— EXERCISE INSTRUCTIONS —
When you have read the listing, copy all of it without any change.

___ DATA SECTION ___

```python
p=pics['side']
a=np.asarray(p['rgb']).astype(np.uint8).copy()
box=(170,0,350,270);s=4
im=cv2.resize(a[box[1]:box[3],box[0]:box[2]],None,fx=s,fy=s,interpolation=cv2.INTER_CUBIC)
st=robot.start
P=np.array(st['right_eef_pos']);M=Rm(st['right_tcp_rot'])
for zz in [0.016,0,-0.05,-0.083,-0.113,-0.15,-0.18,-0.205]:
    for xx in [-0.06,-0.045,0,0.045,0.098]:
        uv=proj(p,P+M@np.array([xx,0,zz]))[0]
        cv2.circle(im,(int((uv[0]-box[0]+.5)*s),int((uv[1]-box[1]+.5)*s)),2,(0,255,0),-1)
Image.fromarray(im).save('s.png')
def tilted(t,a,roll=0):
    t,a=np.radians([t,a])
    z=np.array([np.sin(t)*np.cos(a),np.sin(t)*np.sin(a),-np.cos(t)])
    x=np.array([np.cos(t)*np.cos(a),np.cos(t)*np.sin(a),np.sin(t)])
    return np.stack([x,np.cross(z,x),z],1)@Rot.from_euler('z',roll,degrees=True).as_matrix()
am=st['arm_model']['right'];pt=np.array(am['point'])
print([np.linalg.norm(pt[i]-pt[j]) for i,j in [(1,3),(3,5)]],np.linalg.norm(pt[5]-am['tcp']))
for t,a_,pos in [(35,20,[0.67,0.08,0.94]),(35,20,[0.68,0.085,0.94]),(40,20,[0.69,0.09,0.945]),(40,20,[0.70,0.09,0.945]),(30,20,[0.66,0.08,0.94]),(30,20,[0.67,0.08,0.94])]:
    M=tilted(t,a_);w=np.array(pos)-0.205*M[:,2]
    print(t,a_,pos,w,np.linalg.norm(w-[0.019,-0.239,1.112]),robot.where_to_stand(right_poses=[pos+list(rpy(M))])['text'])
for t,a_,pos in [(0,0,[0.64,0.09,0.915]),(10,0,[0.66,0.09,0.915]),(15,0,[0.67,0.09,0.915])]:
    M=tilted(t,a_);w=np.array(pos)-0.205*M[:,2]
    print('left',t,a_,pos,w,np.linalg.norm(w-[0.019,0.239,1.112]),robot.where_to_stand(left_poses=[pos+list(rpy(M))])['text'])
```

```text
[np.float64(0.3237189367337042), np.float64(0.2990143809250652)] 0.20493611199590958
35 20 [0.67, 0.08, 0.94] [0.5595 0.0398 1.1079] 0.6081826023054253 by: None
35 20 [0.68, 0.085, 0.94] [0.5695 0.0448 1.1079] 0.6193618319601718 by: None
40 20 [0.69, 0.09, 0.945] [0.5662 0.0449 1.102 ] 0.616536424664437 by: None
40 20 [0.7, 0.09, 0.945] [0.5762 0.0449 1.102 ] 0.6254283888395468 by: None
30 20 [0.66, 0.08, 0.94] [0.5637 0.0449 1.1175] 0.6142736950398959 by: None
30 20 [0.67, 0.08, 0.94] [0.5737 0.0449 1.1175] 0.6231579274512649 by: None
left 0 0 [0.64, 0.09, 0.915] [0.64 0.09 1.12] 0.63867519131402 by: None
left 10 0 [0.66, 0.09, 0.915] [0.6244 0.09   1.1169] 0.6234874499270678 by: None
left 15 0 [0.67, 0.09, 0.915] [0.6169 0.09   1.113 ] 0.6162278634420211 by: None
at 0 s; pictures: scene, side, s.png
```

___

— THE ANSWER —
```python
p=pics['side']
a=np.asarray(p['rgb']).astype(np.uint8).copy()
box=(170,0,350,270);s=4
im=cv2.resize(a[box[1]:box[3],box[0]:box[2]],None,fx=s,fy=s,interpolation=cv2.INTER_CUBIC)
st=robot.start
P=np.array(st['right_eef_pos']);M=Rm(st['right_tcp_rot'])
for zz in [0.016,0,-0.05,-0.083,-0.113,-0.15,-0.18,-0.205]:
    for xx in [-0.06,-0.045,0,0.045,0.098]:
        uv=proj(p,P+M@np.array([xx,0,zz]))[0]
        cv2.circle(im,(int((uv[0]-box[0]+.5)*s),int((uv[1]-box[1]+.5)*s)),2,(0,255,0),-1)
Image.fromarray(im).save('s.png')
def tilted(t,a,roll=0):
    t,a=np.radians([t,a])
    z=np.array([np.sin(t)*np.cos(a),np.sin(t)*np.sin(a),-np.cos(t)])
    x=np.array([np.cos(t)*np.cos(a),np.cos(t)*np.sin(a),np.sin(t)])
    return np.stack([x,np.cross(z,x),z],1)@Rot.from_euler('z',roll,degrees=True).as_matrix()
am=st['arm_model']['right'];pt=np.array(am['point'])
print([np.linalg.norm(pt[i]-pt[j]) for i,j in [(1,3),(3,5)]],np.linalg.norm(pt[5]-am['tcp']))
for t,a_,pos in [(35,20,[0.67,0.08,0.94]),(35,20,[0.68,0.085,0.94]),(40,20,[0.69,0.09,0.945]),(40,20,[0.70,0.09,0.945]),(30,20,[0.66,0.08,0.94]),(30,20,[0.67,0.08,0.94])]:
    M=tilted(t,a_);w=np.array(pos)-0.205*M[:,2]
    print(t,a_,pos,w,np.linalg.norm(w-[0.019,-0.239,1.112]),robot.where_to_stand(right_poses=[pos+list(rpy(M))])['text'])
for t,a_,pos in [(0,0,[0.64,0.09,0.915]),(10,0,[0.66,0.09,0.915]),(15,0,[0.67,0.09,0.915])]:
    M=tilted(t,a_);w=np.array(pos)-0.205*M[:,2]
    print('left',t,a_,pos,w,np.linalg.norm(w-[0.019,0.239,1.112]),robot.where_to_stand(left_poses=[pos+list(rpy(M))])['text'])
```

```text
[np.float64(0.3237189367337042), np.float64(0.2990143809250652)] 0.20493611199590958
35 20 [0.67, 0.08, 0.94] [0.5595 0.0398 1.1079] 0.6081826023054253 by: None
35 20 [0.68, 0.085, 0.94] [0.5695 0.0448 1.1079] 0.6193618319601718 by: None
40 20 [0.69, 0.09, 0.945] [0.5662 0.0449 1.102 ] 0.616536424664437 by: None
40 20 [0.7, 0.09, 0.945] [0.5762 0.0449 1.102 ] 0.6254283888395468 by: None
30 20 [0.66, 0.08, 0.94] [0.5637 0.0449 1.1175] 0.6142736950398959 by: None
30 20 [0.67, 0.08, 0.94] [0.5737 0.0449 1.1175] 0.6231579274512649 by: None
left 0 0 [0.64, 0.09, 0.915] [0.64 0.09 1.12] 0.63867519131402 by: None
left 10 0 [0.66, 0.09, 0.915] [0.6244 0.09   1.1169] 0.6234874499270678 by: None
left 15 0 [0.67, 0.09, 0.915] [0.6169 0.09   1.113 ] 0.6162278634420211 by: None
at 0 s; pictures: scene, side, s.png
```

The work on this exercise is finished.